Playtech PLC has announced the completion of regulatory approvals for the sale of Snaitech S.p.A. to Flutter Entertainment’s subsidiary, with the transaction expected to conclude by the end of April 2025. This sale will allow Playtech to concentrate on its B2B gambling technology offerings and return €5.73 per share to shareholders as a special dividend, highlighting a streamlined business model and focused growth strategy.
Playtech plc has announced the completion of a revised strategic agreement with Caliplay, finalized on March 31, 2025. This development is expected to strengthen Playtech’s market position and enhance its strategic operations, potentially benefiting stakeholders by aligning with the company’s growth objectives.
Playtech announced its financial results for 2024, highlighting a strong performance in its B2B sector, with adjusted EBITDA growing by 22% to €222 million. The company is on track to complete the sale of Snaitech in Q2 2025, intending to return €1,700 million – €1,800 million to shareholders. Playtech’s strategic focus is shifting towards a pure-play B2B business, supported by a revised agreement with Caliplay.
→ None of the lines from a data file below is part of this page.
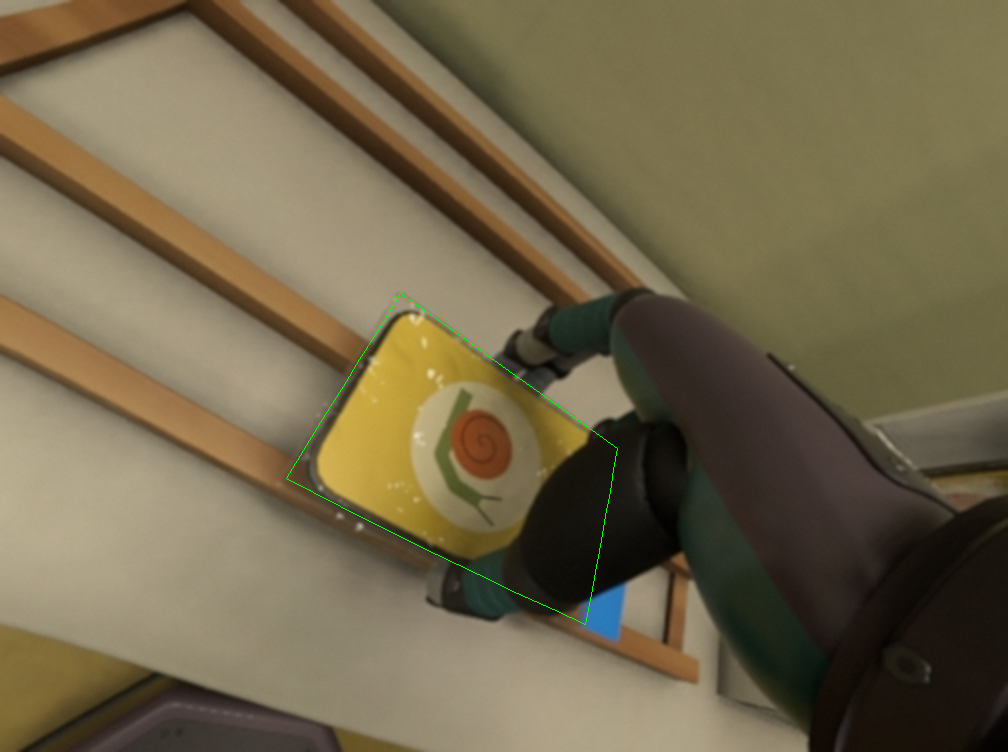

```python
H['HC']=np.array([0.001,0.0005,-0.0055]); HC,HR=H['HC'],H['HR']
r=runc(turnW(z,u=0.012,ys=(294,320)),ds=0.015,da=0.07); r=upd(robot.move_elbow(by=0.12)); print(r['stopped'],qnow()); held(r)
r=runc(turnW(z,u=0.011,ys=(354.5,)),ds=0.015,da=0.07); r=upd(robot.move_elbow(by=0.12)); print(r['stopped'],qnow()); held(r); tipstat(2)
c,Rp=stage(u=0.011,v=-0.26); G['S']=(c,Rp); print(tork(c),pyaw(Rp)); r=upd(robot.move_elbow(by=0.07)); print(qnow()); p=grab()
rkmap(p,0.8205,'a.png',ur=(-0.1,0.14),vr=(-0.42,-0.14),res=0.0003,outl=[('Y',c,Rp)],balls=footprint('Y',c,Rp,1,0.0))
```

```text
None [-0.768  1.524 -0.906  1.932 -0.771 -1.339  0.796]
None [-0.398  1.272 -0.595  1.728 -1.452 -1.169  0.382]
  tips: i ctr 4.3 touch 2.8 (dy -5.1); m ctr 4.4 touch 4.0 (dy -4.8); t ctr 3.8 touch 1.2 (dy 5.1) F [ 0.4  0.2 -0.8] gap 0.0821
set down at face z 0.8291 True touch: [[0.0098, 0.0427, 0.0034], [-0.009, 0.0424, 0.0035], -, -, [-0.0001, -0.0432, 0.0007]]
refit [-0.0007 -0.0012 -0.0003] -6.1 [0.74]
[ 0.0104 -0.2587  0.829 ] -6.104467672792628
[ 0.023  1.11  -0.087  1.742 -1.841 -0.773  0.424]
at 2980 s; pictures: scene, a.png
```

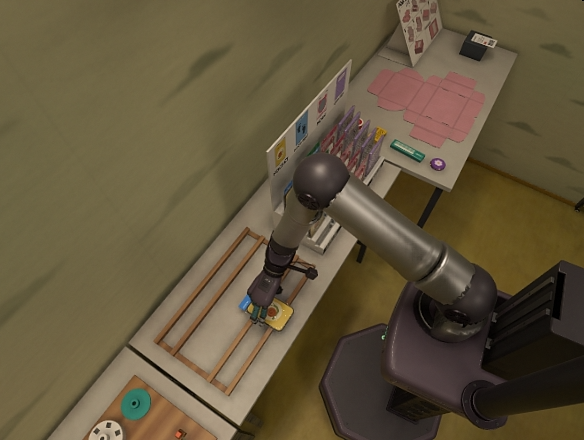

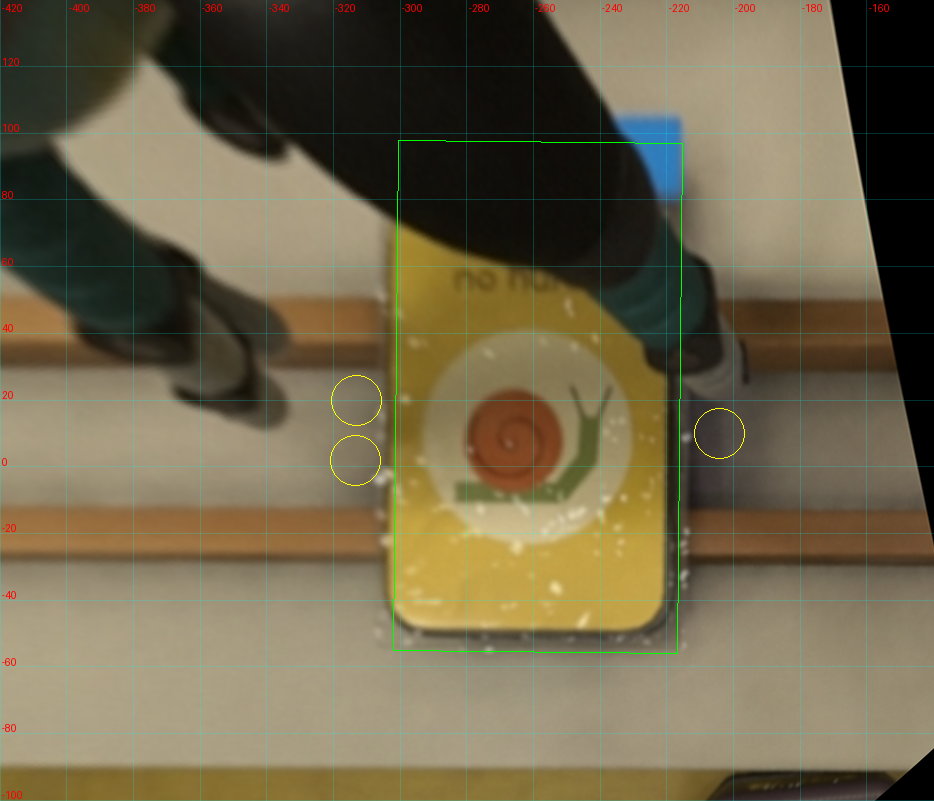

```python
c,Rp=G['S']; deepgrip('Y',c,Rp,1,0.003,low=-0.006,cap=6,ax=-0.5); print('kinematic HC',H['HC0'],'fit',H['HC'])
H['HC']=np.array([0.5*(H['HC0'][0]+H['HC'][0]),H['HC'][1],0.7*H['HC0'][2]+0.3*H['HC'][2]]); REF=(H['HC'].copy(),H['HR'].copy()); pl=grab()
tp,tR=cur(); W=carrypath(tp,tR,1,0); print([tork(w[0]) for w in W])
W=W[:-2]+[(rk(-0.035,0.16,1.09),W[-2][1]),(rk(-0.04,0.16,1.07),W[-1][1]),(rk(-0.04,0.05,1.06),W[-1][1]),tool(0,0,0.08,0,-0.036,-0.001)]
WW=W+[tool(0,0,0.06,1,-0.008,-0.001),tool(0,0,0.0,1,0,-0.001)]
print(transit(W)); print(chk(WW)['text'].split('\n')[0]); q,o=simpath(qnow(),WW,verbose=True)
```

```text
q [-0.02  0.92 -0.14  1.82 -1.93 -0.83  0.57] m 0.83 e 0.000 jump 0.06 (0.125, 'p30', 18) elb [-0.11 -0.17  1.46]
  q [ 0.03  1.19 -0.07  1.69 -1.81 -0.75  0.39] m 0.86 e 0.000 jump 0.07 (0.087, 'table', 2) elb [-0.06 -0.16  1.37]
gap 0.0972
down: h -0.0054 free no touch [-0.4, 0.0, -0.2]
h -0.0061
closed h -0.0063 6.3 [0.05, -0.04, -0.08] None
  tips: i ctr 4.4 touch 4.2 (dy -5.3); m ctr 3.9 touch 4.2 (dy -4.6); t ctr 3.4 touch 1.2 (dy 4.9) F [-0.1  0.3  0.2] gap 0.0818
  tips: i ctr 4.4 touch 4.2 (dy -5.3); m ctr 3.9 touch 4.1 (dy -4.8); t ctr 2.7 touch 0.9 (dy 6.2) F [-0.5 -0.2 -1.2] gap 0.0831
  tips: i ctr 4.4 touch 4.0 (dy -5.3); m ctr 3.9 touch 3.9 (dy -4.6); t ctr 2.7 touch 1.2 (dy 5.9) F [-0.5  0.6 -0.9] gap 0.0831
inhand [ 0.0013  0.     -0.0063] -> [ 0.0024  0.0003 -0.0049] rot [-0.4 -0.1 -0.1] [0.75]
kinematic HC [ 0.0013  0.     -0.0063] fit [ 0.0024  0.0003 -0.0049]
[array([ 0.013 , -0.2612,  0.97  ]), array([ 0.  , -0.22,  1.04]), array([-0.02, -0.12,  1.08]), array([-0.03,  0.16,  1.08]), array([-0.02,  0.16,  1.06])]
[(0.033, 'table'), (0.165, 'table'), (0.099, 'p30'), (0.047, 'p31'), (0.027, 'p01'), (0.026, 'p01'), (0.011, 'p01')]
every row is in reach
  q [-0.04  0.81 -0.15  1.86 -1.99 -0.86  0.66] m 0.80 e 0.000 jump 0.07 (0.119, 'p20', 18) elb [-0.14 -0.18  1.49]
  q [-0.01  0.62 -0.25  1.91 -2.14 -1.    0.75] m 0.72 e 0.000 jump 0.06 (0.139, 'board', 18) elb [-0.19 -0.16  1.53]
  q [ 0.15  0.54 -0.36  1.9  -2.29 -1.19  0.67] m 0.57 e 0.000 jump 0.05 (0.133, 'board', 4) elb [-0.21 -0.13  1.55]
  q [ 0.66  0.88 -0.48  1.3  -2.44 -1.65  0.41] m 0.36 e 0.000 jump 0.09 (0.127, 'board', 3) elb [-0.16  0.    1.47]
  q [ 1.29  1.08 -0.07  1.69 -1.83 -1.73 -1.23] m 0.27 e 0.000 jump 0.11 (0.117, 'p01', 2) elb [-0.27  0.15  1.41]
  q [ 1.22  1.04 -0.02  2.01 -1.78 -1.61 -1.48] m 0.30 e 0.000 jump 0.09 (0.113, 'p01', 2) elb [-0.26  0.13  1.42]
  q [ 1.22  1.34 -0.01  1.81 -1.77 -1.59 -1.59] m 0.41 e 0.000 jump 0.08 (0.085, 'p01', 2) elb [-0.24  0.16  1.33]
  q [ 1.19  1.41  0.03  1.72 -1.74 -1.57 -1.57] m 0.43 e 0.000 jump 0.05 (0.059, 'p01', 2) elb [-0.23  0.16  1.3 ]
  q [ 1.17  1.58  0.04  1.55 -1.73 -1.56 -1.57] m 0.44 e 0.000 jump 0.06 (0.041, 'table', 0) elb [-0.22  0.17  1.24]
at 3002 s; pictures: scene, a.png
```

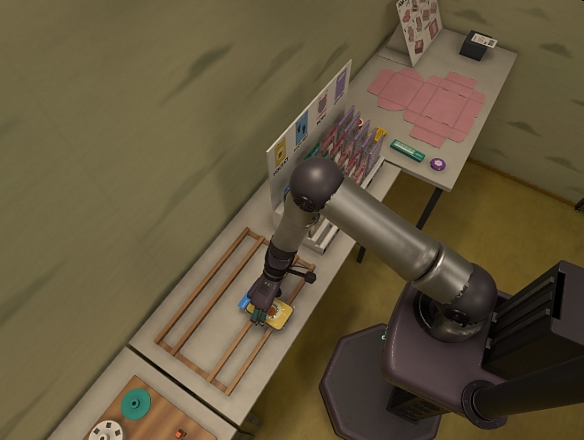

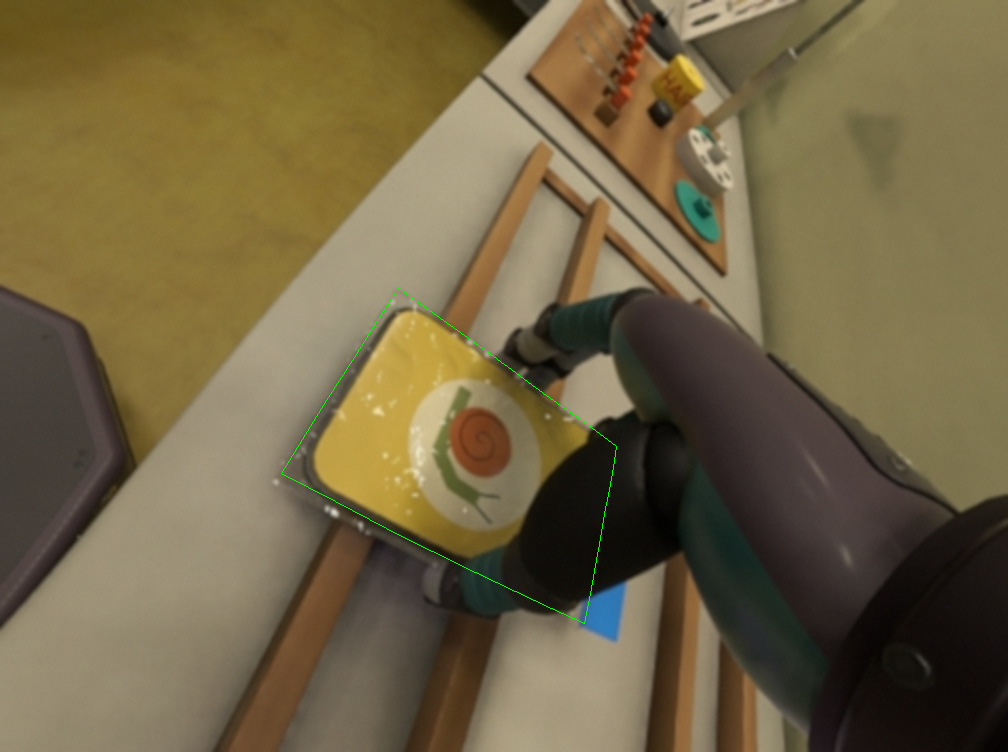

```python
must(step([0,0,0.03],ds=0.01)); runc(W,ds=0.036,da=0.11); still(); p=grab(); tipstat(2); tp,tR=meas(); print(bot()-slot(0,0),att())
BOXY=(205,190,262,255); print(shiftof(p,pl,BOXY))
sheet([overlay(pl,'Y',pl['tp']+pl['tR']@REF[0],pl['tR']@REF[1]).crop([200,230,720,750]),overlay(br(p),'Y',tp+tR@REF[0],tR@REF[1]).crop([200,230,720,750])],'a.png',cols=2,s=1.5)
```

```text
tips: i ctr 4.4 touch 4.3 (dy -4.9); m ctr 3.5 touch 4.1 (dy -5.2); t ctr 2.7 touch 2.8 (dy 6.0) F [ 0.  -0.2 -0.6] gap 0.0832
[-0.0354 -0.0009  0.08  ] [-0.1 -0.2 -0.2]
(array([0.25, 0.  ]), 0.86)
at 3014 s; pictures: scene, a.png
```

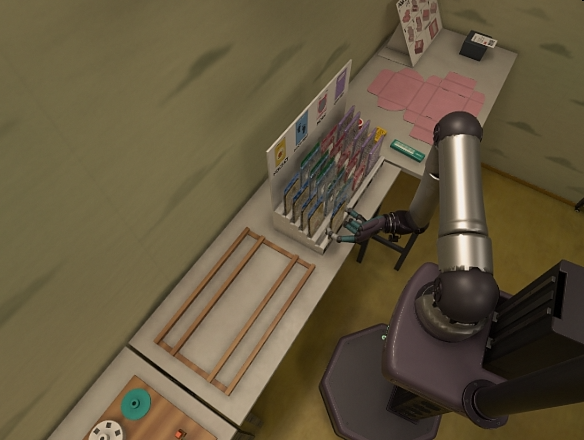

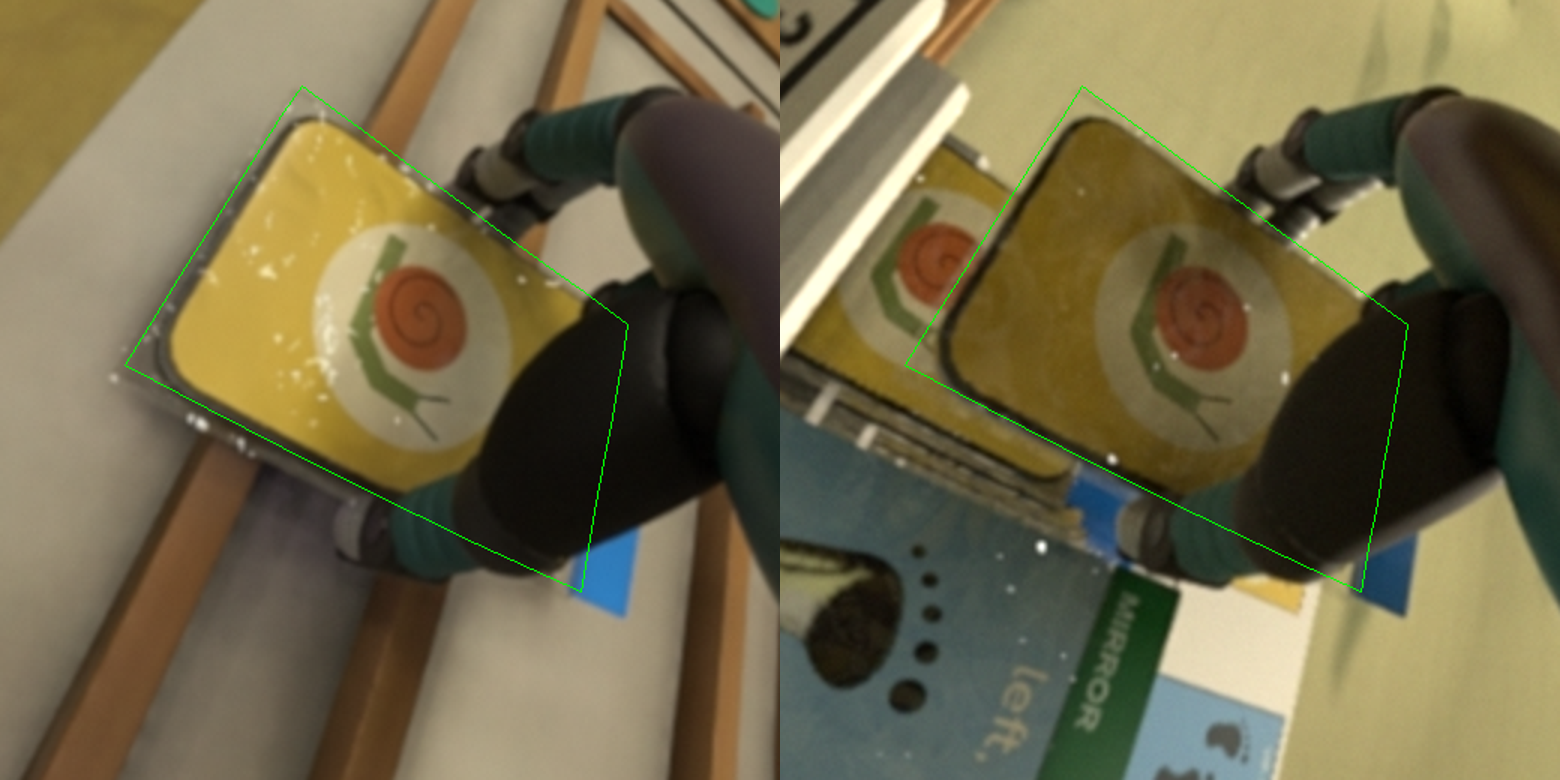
The company has set new medium-term financial targets, reflecting its growth strategy and operational efficiencies.
Playtech plc has announced that it has received Mexican antitrust approval for its revised strategic agreement with Caliplay. With all necessary approvals now in place, the completion of these arrangements is set for 31 March 2025, potentially strengthening Playtech’s market position and operational capabilities in the region.